Does a cooling object lose mass as it radiates? Assume we have a red hot cannonball in space. It starts off with mass M at 1000K. Later it has cooled by radiation to 100K. Has the mass decreased?
 A: MSalters already said "yes". I would like to expand on that by computing the change.
Let's take a 10 kg cannon ball, made of lead.
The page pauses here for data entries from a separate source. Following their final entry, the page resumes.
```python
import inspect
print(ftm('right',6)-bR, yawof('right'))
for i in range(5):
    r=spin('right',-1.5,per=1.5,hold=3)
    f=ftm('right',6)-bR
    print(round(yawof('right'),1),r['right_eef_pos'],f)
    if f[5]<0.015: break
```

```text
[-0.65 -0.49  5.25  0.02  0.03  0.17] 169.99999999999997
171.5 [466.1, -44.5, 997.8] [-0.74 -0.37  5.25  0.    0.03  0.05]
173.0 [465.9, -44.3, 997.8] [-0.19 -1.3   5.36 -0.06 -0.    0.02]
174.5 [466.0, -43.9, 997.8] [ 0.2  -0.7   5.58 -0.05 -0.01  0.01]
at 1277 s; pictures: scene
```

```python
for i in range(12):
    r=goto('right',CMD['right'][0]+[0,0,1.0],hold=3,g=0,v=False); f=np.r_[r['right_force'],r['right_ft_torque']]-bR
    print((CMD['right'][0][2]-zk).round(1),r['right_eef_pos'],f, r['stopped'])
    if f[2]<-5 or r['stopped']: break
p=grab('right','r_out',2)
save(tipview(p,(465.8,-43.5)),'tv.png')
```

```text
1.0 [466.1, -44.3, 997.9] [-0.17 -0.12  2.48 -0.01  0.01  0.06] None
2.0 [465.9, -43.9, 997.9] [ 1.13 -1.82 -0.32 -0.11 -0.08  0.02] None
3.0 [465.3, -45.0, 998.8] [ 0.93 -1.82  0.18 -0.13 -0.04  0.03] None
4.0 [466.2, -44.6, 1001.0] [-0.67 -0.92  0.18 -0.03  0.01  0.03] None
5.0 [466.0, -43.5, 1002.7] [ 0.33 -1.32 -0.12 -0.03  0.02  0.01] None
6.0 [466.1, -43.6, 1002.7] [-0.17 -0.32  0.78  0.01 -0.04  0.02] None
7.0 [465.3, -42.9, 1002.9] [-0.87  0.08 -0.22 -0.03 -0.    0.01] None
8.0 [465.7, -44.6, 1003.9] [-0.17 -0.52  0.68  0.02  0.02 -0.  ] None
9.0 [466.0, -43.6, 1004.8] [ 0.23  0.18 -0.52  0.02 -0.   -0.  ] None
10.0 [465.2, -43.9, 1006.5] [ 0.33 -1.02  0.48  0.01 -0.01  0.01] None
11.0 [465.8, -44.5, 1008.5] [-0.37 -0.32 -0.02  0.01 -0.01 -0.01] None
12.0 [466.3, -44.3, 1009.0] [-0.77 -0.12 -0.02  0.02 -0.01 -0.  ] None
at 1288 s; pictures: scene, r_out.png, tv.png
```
Heat capacity of 0.16 J/g/K means that in dropping from 1000 K to 100 K it has lost $10000\cdot 900 \cdot 0.16 \approx 1.4 MJ$. This corresponds (by $E=mc^2$) to a mass of $1.6 \cdot 10^{-11} kg$ or one part in $6\cdot 10^{11}$.
I cannot think of an experiment that will allow you to measure that mass change on an object in outer space.
UPDATE if you think of temperature as "a bunch of atoms moving", I was wondering whether the relativistic mass increment would be sufficient to explain this mass change.
The velocity of atoms in a solid is hard to compute - so I'm going to make the cannonball out of helium atoms (just because I can) in a thin shell. The mean kinetic energy is $\frac32 kT$, so mean velocity $v = \sqrt{\frac{3kT}{m}}\approx 2500 m/s$. When things cool down to 100 K, velocity will drop by $\sqrt{10}$ to about 800 m/s.
Now at 2500 m/s the relativistic factor $\gamma = \frac{1}{\sqrt{1-\frac{v^2}{c^2}}} \approx 1 + \frac{v^2}{2c^2}$. It is encouraging that this scales with $v^2$, just as $T$ scales with $v^2$. Writing this all for one atom:
$$\Delta m = m (\gamma - 1) = m \frac{v^2}{2c^2}$$
Now putting $\frac12 m v^2 = \frac32 kT$, we get
$$\Delta m = \frac{3kT}{2c^2}\\
\Delta m c^2 = \frac32kT$$
The change in mass really does scale with temperature! So even though I was using the average velocity of the atoms, it seems that this is sufficient to explain a real (if hard to measure) change in mass... relativity works. I love it when that happens.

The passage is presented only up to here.